Caught up in the process of a photographer, contextualising discernments on contemporary nowadays, within that context; how a picture is able to bear a moral resemblance to a picture that dictates the conscience of "modern" now, apprehended by the thought it became clear, in these quarters, with poverty, strung out on a public bench, directly outside a church alludes to a rhetoric failing to hold onto Utopian ideals.
With rolling coverage and social media, perpetually persistent, popular consensus is not amiss as to why the premise appears to state that any given character, may have to be part ratchet, and part sanctified to survive in the manic catastrophe of contemporary now, and the growing number of homeless people points to a question a contemporary consciousness seems only duty-bound to ask, and in the spirit of necessary negotiation, whilst thesis’s, opinions, attitudes, ballads of love and early-morning digresses all speak of, according to the cultural backdrop, contemporary times demonstrate an environment to reconnoitre.
Contextualising ‘ what is emotively involved innately wants to weave a narrative, one that will evoke the compelling nature of the assault on internally struggling to survive, with dignity,’ whether the picture is tweeted, or croaked, or posted or left undelivered, or remains the sight of him caught by walk-on-by, consciously aware reaffirms the detail of a naked imbalance across cities in the UK, and no doubt live, edited, captioned, followed by the most brutal consequence of the "State", played out and standing for captured imagination to see.
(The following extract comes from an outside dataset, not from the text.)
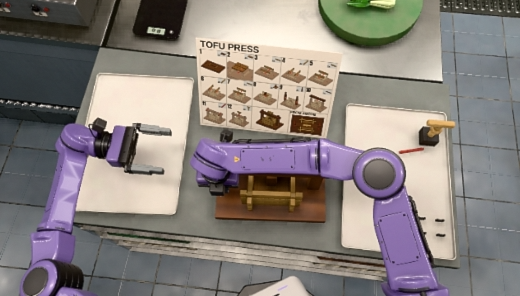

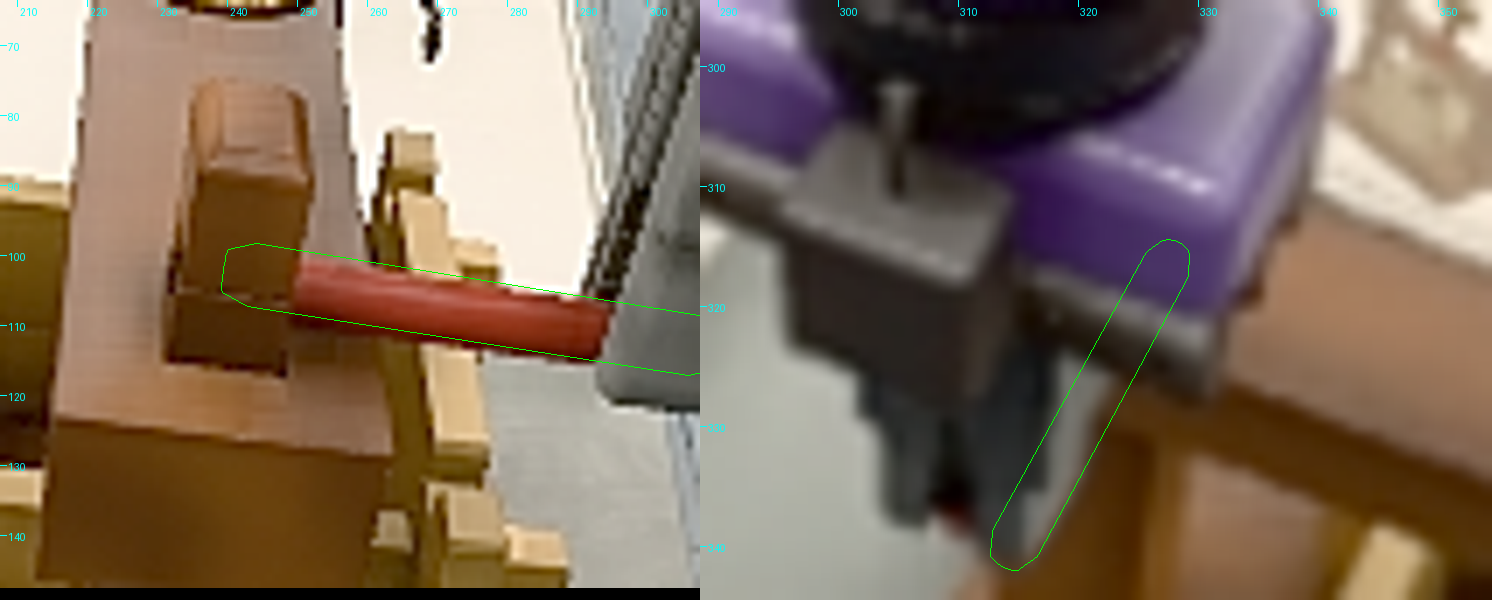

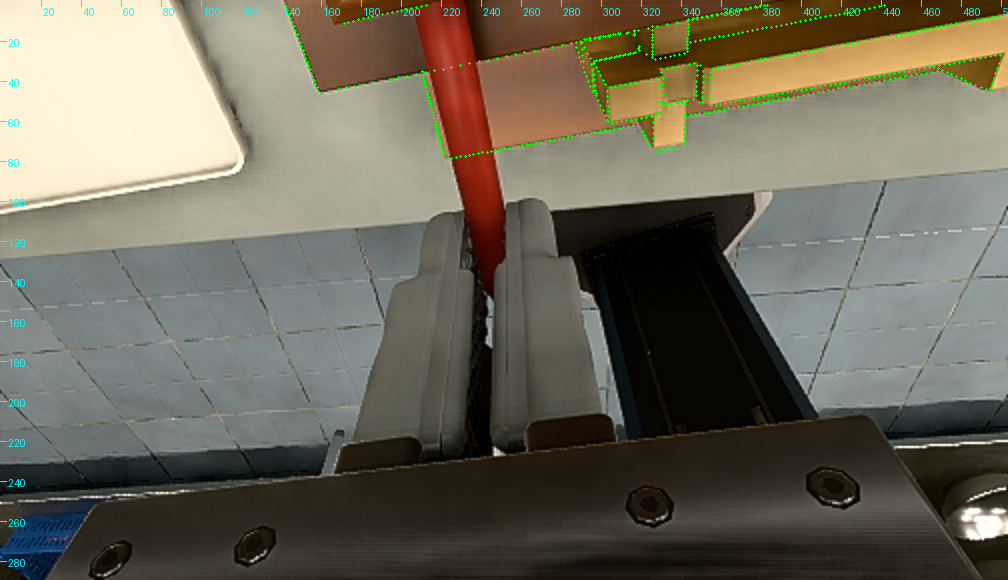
And it was the sleeping in the picture which apprehended my attention, you have to imagine the setting: it was mid-afternoon, in front of a church in a bustling town centre, shoppers amounted to their droves and gridlock traffic deafened the sound of congestion, it was "all of this space", whilst the stillness of poverty can remarkably reside in the same place.
The picture communicated that London is pervaded by a sense of congestion, and it is unlikely that anyone aquatinted with London, seriously assumes that the presence of one more "urban" playground more or less has any profound effect upon the psychology of the citizens’ here, hence the scenic grapple with reality, and the sanity required not to understand it, but simply sincerely comprehend it.
Photography is like a mood for me- how an image talks, what it says, how does the narrative make me feel- needless to say this one literally took my breath, because of the setting, because it seemed to be acquainted to the mood of "nowadays", and contemplating the little or no spare time, outside a church, where they no doubt sing and preach a gospel, this man in his silence, discoursing a harlequin speech of suicide, was the nicely refined tortured experience of having been defeated by some circumstance, essentially the picture communicating that part of the societal ideal is about ruined and beaten, and robbed of mind, all bled of brilliance in the dear, dear light of a concrete zoo.
It is in this context of the touches, strokes and embraces of personal oaths where the imagery comes alive, it explains the pacifist eyes, the passing out of incomprehensible leaflets preaching love God while the sirens of the London Metropolis warrant the disbelieve, and not in any way sugar-coating the bitter brutality of the best of generations suffer and die again- "this" shit appears finally f**ked- through images juxtaposed it's those incarnate gaps in troubled times, and there imagery of which are a lot more than a bit of snapshot hallucination.